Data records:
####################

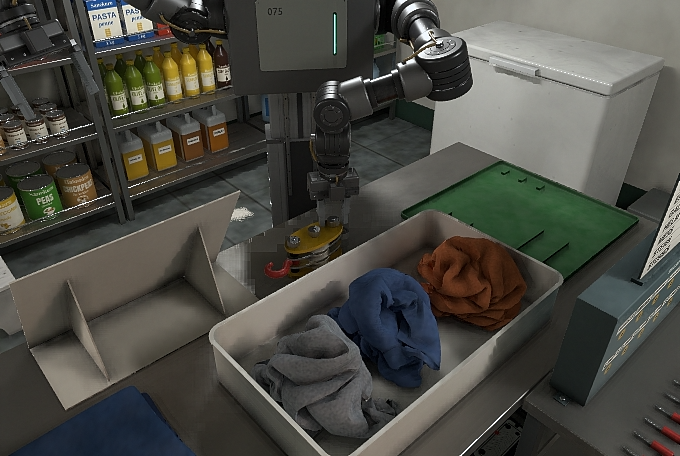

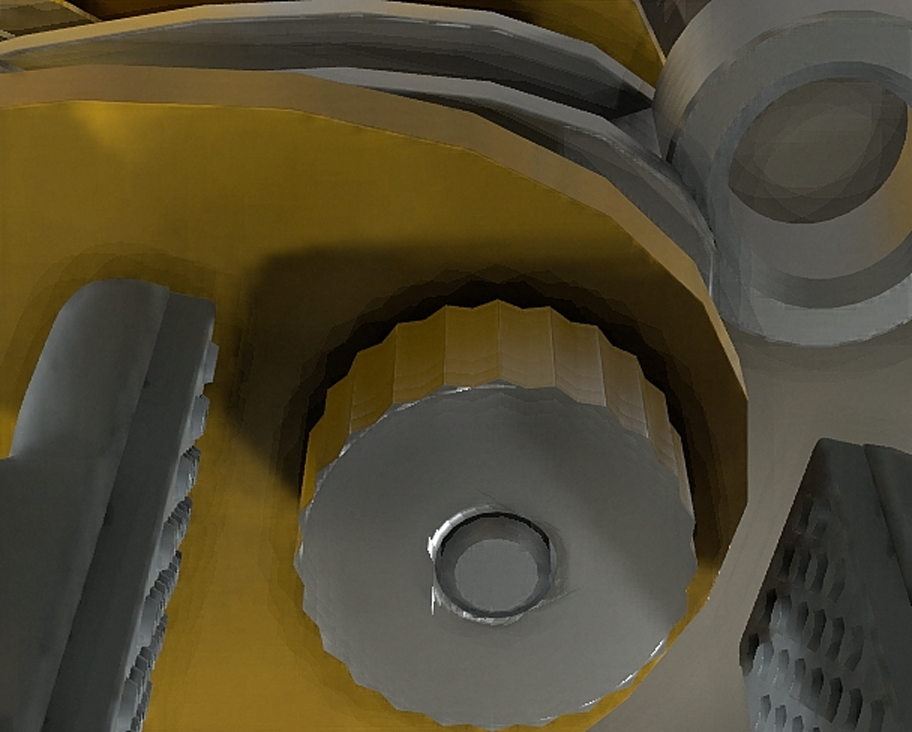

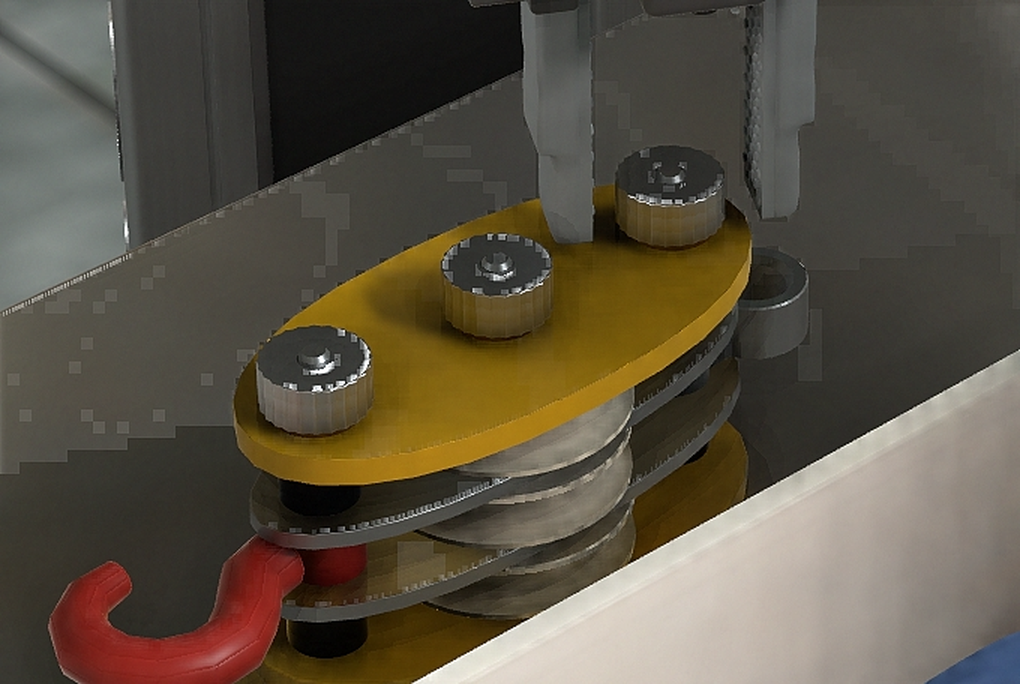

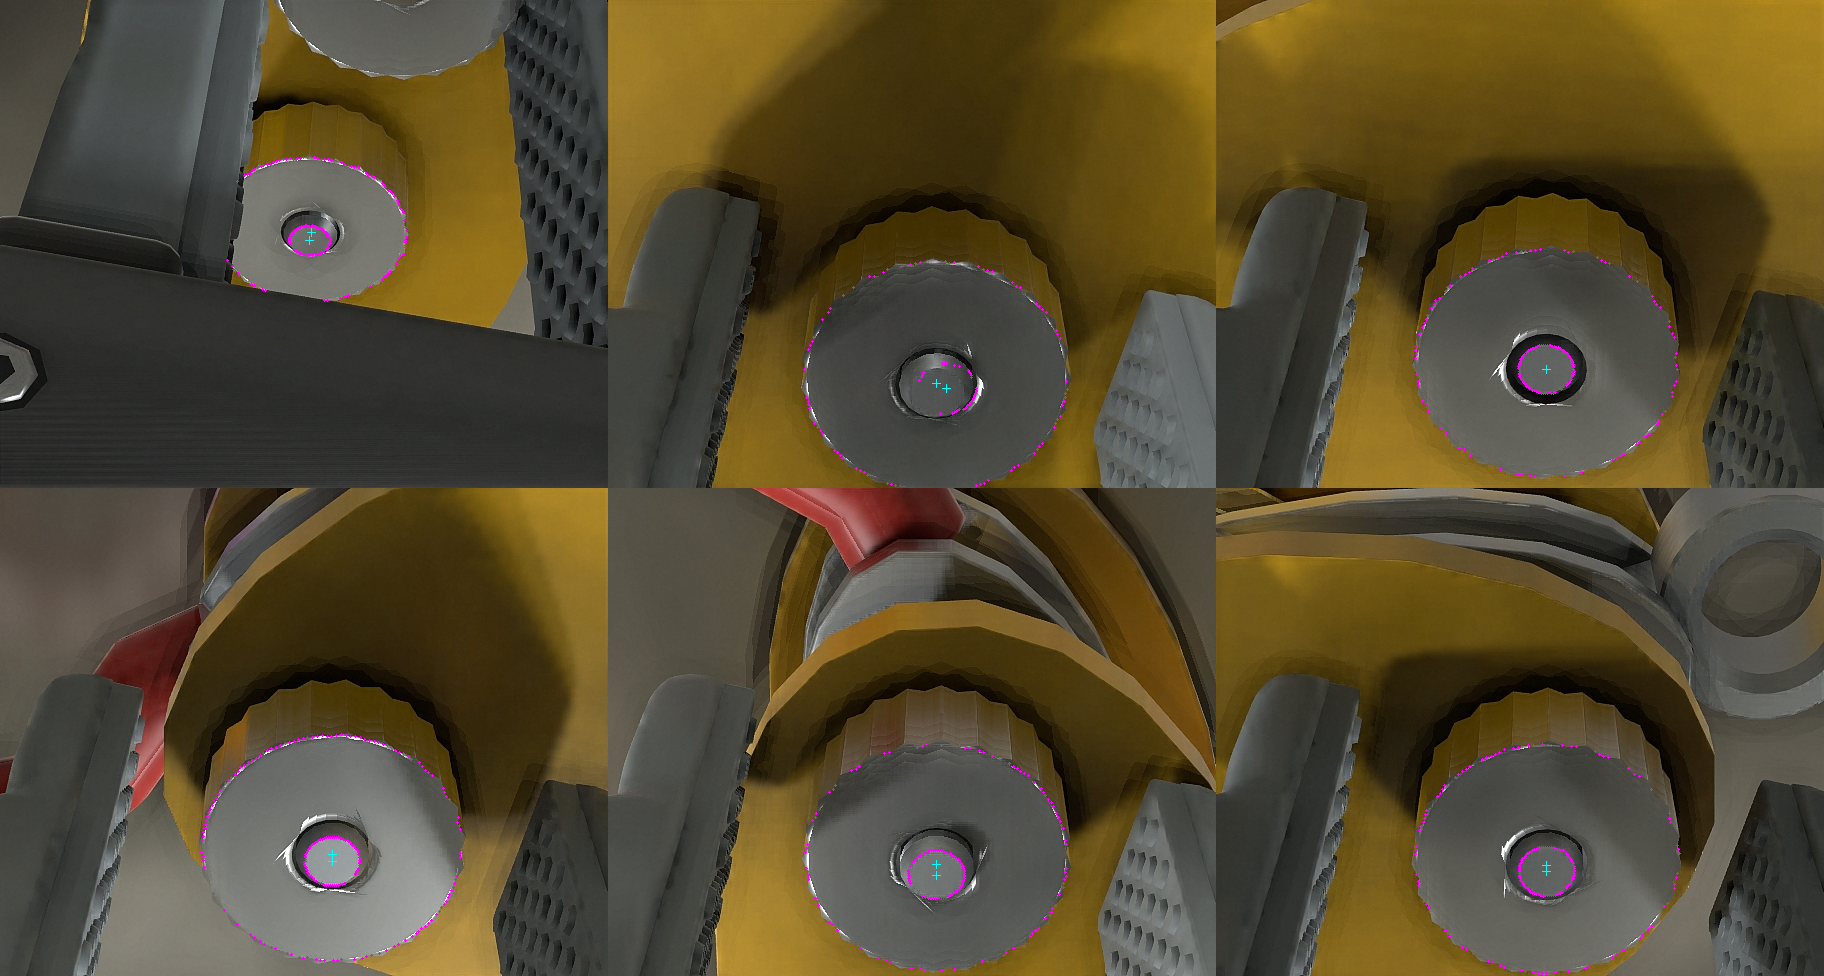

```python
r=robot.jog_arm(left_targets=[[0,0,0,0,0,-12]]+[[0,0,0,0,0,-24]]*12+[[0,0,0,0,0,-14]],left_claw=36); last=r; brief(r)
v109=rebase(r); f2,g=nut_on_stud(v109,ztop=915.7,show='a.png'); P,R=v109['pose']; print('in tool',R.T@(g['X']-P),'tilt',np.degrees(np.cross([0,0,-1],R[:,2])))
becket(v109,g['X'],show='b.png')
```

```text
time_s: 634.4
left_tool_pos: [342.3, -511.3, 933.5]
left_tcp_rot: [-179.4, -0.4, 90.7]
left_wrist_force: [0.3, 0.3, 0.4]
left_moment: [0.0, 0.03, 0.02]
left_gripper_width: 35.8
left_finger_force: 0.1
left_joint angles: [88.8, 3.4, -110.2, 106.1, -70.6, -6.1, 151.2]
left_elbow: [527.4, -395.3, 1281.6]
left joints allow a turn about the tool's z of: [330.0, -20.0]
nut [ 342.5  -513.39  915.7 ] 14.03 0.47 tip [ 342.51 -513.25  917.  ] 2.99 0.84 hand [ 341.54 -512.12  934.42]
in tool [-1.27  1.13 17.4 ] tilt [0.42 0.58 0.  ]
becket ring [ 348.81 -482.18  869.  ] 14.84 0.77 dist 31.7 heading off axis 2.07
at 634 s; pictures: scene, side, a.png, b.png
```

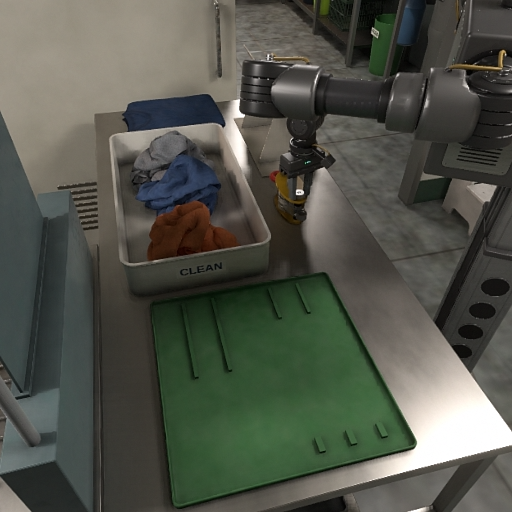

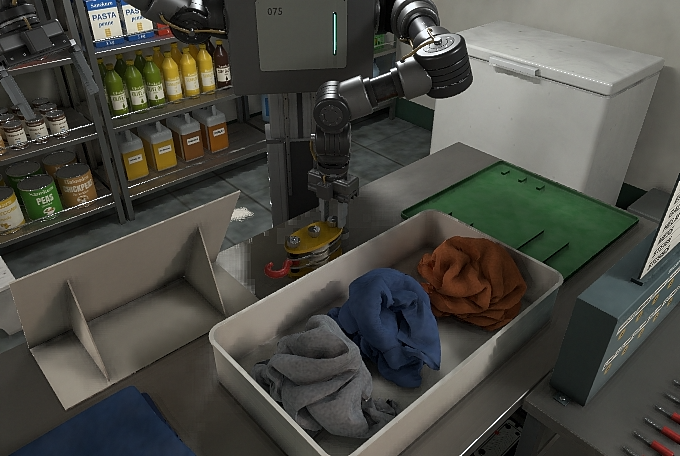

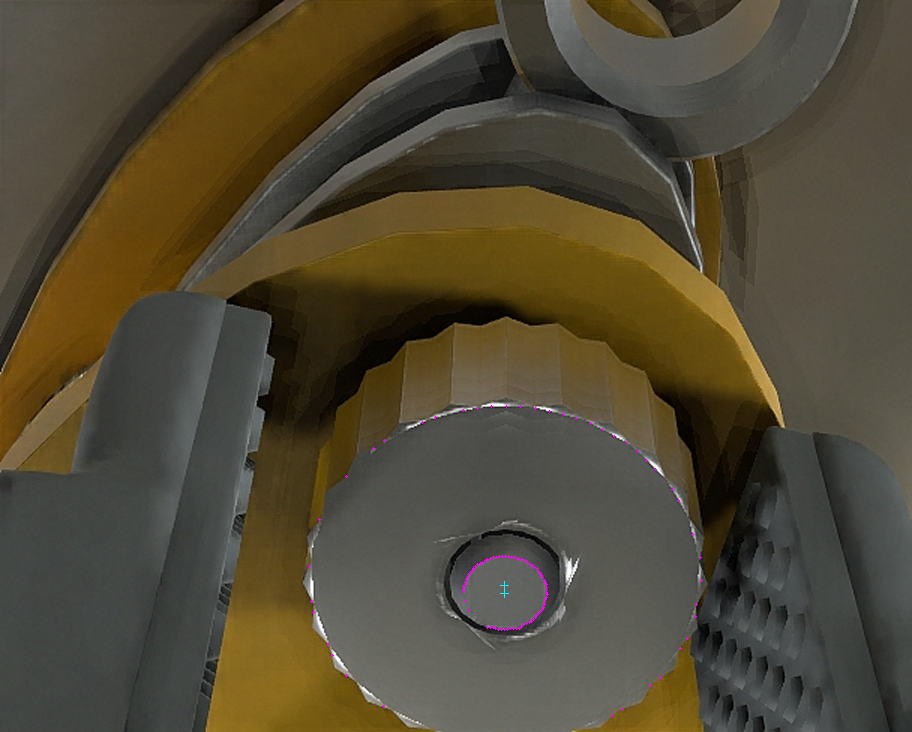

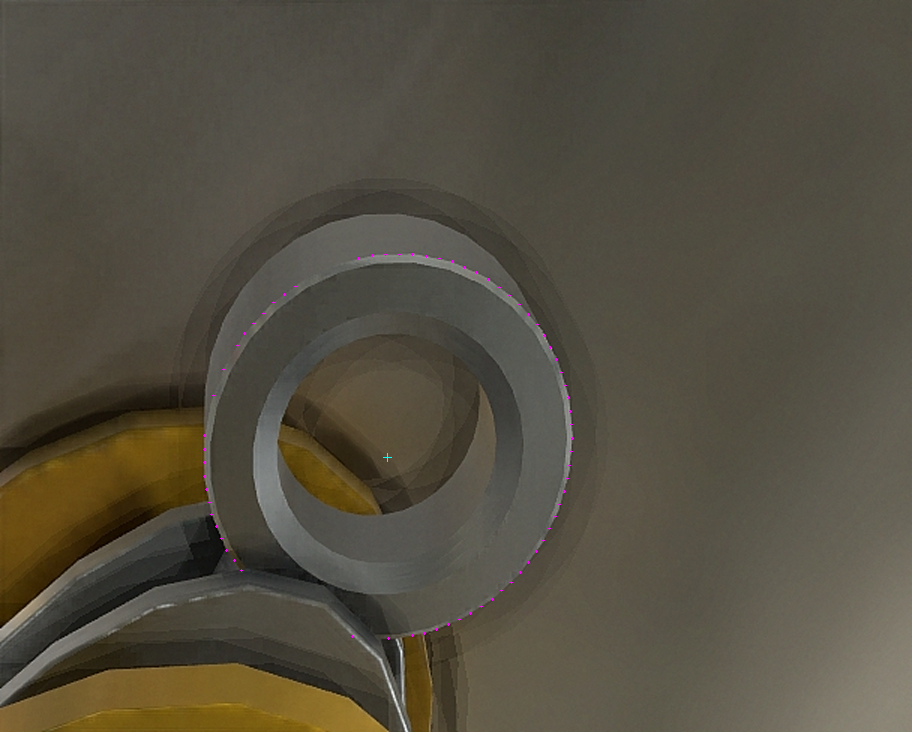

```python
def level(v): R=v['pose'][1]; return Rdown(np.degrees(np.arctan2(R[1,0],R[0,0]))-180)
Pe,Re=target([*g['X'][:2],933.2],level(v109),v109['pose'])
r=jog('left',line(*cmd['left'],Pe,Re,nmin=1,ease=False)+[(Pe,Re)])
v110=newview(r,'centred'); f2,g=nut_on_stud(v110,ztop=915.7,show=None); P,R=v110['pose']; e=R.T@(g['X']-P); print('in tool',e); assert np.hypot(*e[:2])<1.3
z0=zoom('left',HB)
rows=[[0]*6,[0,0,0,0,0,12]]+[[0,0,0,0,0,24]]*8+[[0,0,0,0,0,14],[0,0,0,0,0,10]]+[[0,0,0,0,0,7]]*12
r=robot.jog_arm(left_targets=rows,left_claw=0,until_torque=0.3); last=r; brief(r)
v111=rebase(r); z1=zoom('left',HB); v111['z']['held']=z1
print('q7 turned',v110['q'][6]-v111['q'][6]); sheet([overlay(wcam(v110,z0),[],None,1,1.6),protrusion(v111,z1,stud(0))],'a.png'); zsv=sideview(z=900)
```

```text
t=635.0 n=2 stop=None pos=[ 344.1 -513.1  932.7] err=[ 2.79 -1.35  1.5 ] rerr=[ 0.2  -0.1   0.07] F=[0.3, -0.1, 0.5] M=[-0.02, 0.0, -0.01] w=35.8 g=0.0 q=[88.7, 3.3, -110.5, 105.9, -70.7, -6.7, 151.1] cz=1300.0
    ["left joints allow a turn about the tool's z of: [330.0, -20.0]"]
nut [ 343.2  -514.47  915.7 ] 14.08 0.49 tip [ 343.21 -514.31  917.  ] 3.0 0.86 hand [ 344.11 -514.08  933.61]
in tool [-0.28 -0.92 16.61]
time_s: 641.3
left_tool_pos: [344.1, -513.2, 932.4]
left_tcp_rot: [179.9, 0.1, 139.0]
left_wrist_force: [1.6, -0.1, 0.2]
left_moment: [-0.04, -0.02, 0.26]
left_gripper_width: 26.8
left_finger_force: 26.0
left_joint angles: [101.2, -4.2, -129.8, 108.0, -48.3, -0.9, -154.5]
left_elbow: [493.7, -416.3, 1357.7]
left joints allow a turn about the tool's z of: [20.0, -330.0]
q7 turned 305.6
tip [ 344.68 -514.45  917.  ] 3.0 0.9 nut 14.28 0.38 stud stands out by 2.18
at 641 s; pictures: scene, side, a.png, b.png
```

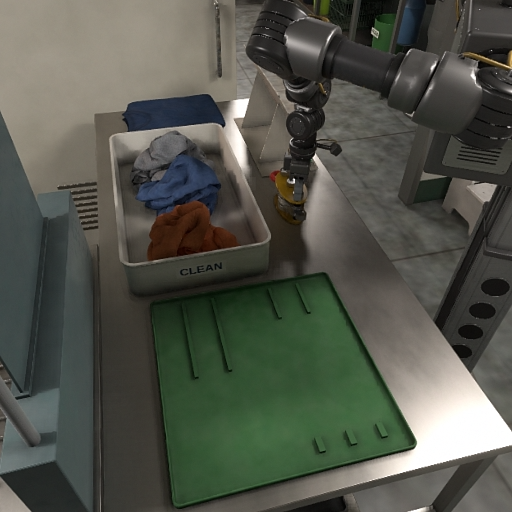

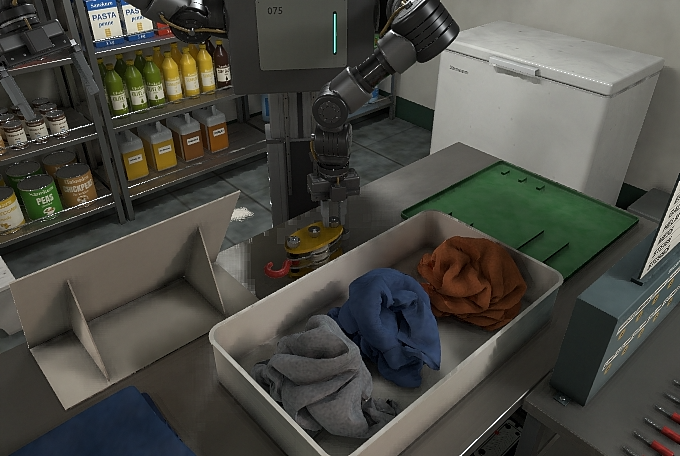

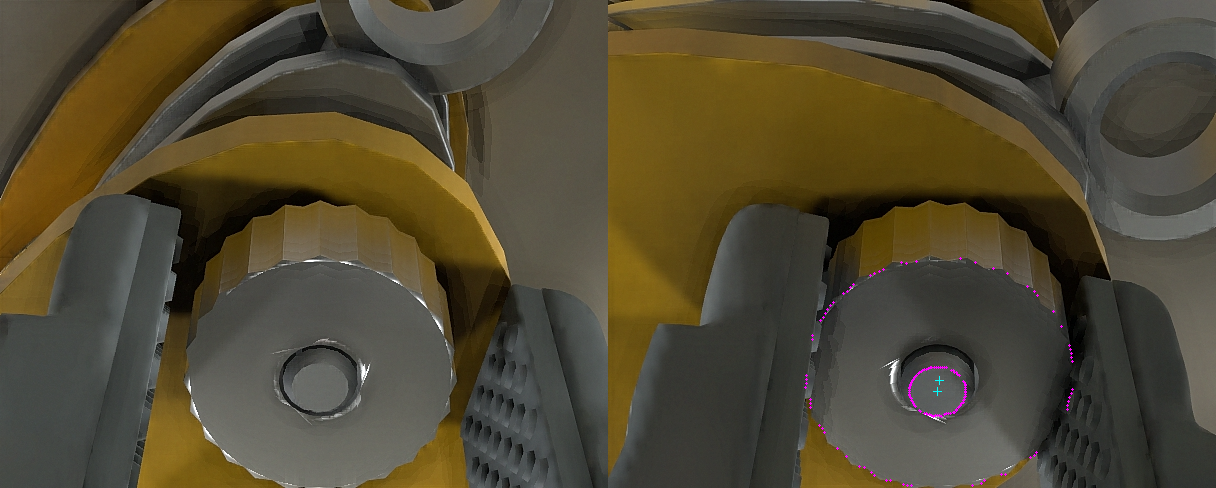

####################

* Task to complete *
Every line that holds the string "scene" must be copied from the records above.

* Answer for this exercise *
at 634 s; pictures: scene, side, a.png, b.png
at 641 s; pictures: scene, side, a.png, b.png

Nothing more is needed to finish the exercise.